Leila Jannesari Ladani is an Iranian-American scientist, engineer and professor of mechanical engineering specializing in the manufacturing engineering of additive manufacturing through laser sintering and laser melting, including the computer modeling of these processes and the mechanical and thermal reliability of the resulting products. She has also researched in the area of biomedical devices design and manufacturing. She is a professor in the Department of Aerospace and Mechanical Engineering, in the Ira A. Fulton Schools of Engineering of Arizona State University. She is internationally recognized for her research on advanced and multi-scale manufacturing and mechanics of materials. She is involved in graduate education and is an active player in the areas of graduate education at the interface of STEM Science, technology, engineering, and mathematics and Medicine.

==Education and career==
Leila Ladani received her doctorate in mechanical engineering from University of Maryland at College Park, in 2007. Prior to that she received her master's degree in mechanical engineering in heat and fluid (with honor) and another master's degree in solid mechanics and her bachelor's degree in mechanical engineering. .
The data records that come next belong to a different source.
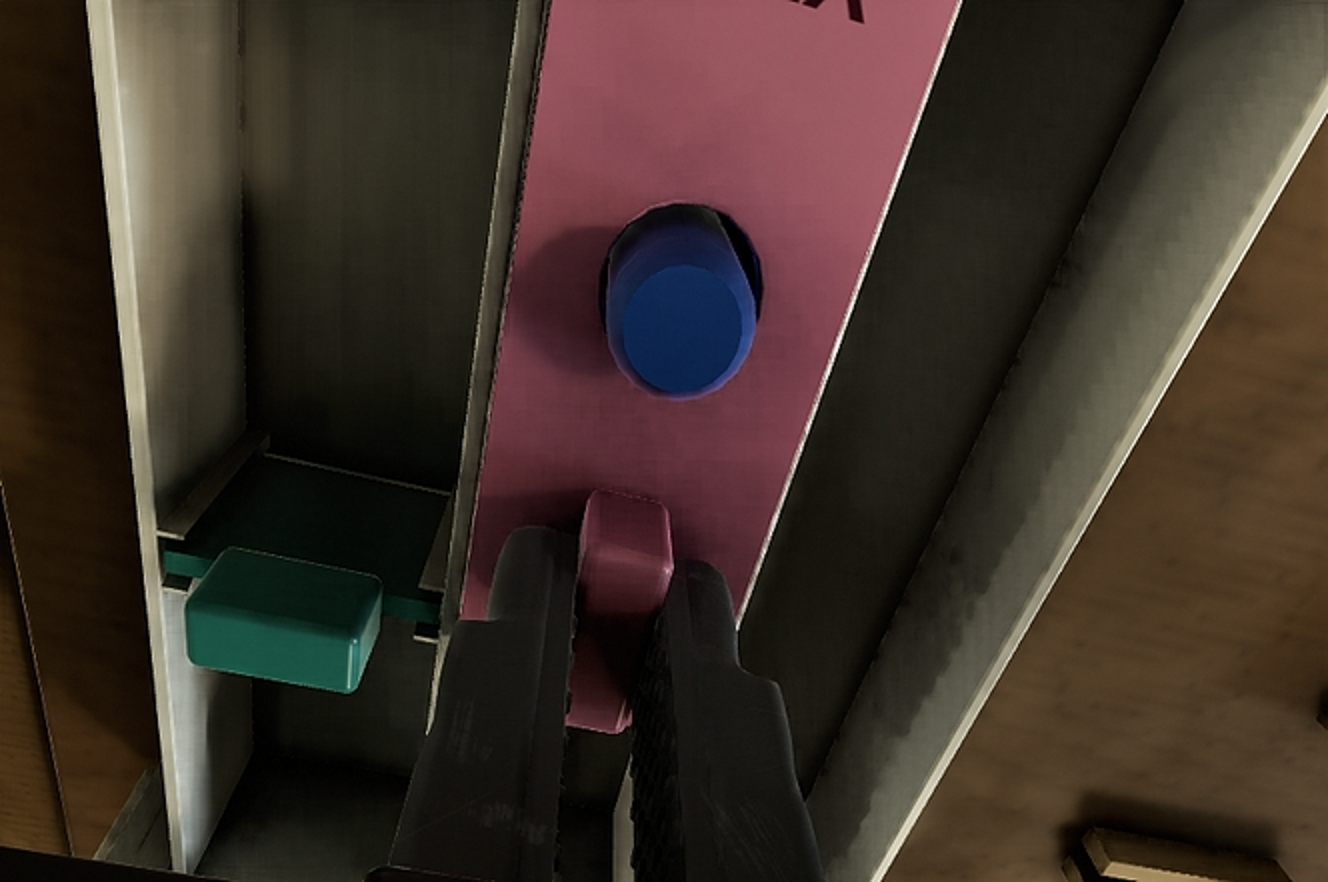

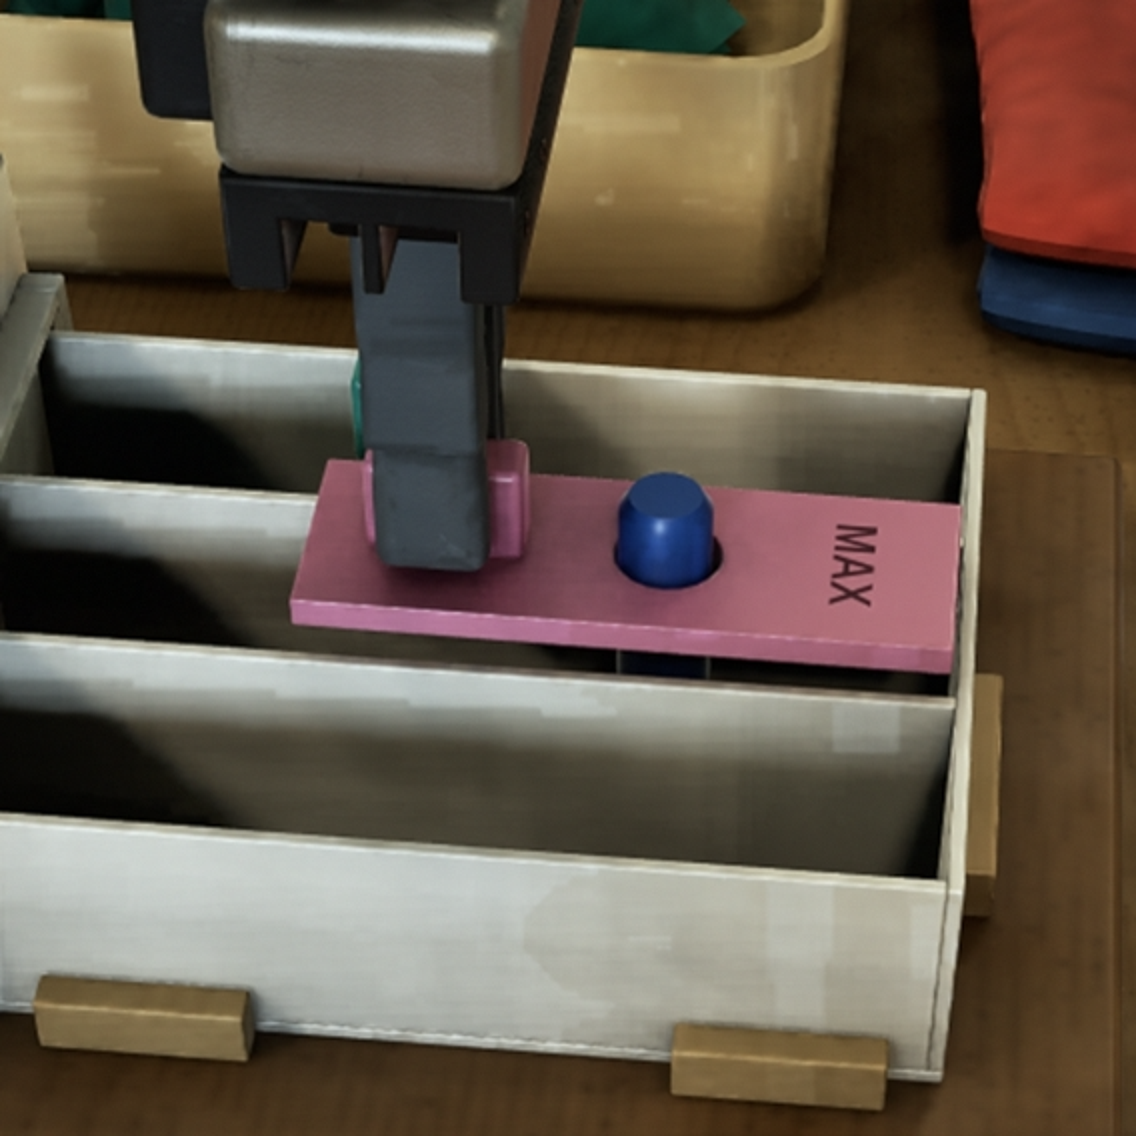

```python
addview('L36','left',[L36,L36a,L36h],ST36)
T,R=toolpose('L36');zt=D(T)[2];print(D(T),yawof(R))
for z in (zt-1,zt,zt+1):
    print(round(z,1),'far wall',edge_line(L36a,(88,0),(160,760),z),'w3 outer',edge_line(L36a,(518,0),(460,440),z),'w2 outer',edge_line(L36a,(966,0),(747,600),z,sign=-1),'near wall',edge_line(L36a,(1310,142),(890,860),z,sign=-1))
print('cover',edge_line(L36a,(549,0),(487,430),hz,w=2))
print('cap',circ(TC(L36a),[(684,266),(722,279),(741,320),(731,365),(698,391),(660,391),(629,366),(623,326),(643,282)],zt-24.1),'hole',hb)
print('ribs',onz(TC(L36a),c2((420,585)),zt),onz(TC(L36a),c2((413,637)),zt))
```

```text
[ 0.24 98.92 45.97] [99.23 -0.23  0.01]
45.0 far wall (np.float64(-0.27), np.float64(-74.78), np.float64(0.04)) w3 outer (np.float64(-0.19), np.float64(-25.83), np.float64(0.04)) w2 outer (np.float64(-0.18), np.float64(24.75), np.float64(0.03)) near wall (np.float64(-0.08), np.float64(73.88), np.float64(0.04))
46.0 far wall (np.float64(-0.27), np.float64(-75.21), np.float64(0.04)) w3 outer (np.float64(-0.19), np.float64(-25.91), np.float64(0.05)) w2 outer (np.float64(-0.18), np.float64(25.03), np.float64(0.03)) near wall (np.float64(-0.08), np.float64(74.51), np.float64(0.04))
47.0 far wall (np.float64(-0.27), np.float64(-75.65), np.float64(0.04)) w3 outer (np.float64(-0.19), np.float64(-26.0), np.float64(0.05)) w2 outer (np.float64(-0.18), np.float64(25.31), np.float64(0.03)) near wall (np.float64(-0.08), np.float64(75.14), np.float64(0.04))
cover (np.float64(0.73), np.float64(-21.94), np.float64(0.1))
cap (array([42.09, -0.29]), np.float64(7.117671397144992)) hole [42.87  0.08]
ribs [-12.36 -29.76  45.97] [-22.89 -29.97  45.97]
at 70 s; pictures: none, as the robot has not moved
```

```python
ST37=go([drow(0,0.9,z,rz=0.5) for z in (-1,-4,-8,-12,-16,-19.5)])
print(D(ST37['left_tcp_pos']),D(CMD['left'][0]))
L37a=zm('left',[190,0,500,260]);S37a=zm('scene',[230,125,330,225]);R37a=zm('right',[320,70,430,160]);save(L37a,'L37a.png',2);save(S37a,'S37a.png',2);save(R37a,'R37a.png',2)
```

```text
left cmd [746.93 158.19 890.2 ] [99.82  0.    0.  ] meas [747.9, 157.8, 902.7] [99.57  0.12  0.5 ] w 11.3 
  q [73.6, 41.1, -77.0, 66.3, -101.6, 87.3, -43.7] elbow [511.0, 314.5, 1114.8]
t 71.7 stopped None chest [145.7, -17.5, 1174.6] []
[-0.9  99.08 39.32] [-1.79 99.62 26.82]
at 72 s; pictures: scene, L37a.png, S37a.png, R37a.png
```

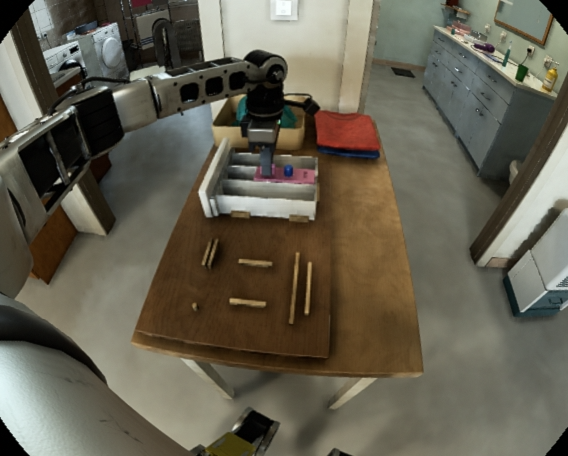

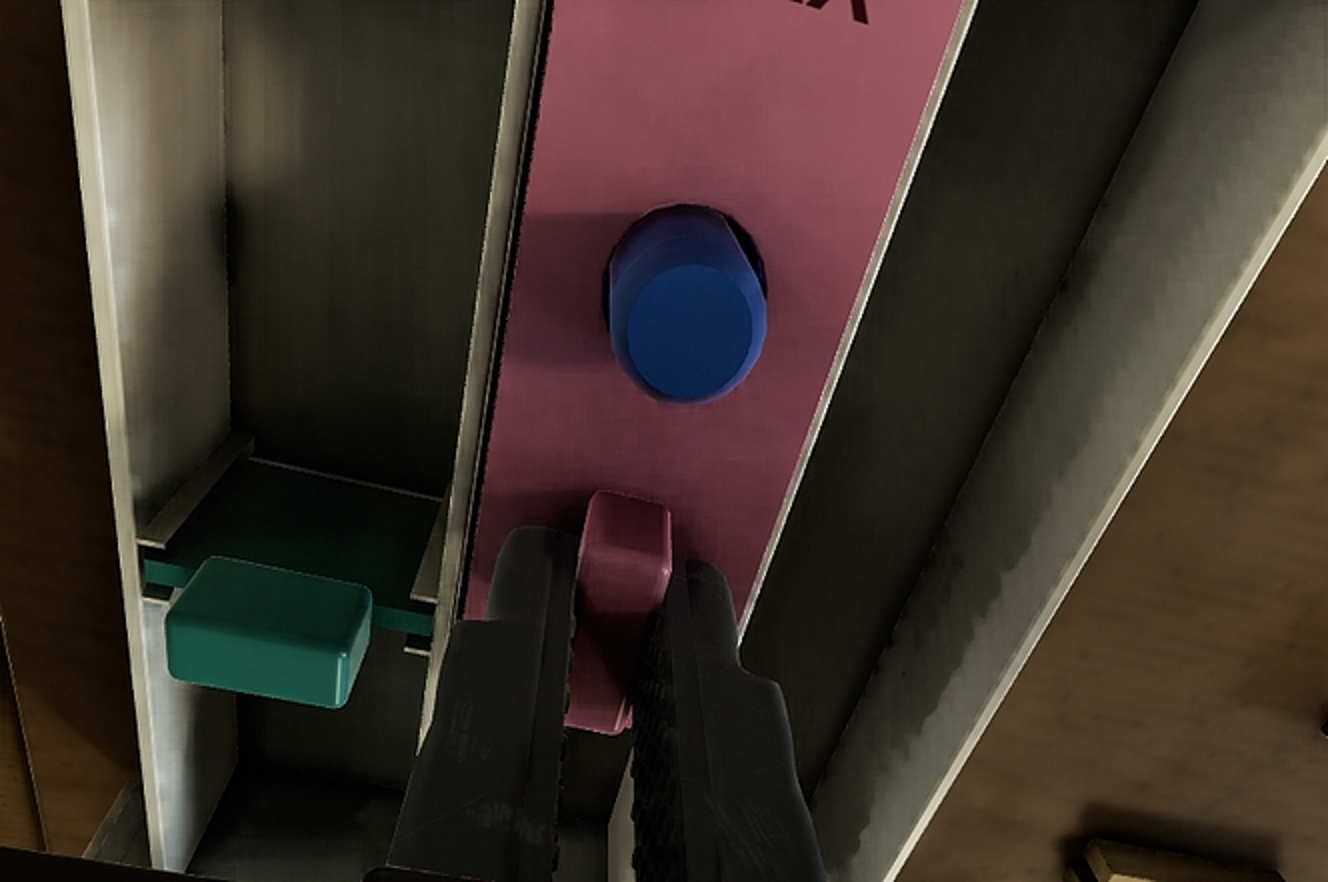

She has held faculty positions at Utah State University, the University of Alabama, the University of Connecticut, and the University of Texas at Arlington, before moving to Arizona State University in 2019 to direct The Polytechnic School, one of six component schools of the Ira A. Fulton Schools of Engineering. She is currently professor of Mechanical and Aerospace Engineering. She is the editor of Journal of Materials Science and Engineering A.

==Book==
Ladani is the author of Additive Manufacturing of Metals: Materials, Processes, Tests, and Standards (DEStech, 2021).

==Recognition==
Ladani has received numerous awards and recognitions for her work including Surface Mount Technology Association Hutchins Grant, and Zonta International Amelia Earhart award. Ladani was the 2015 recipient of the Women In Engineering Award of the ASME Electronic & Photonic Packaging Division. She was named an ASME Fellow in 2020.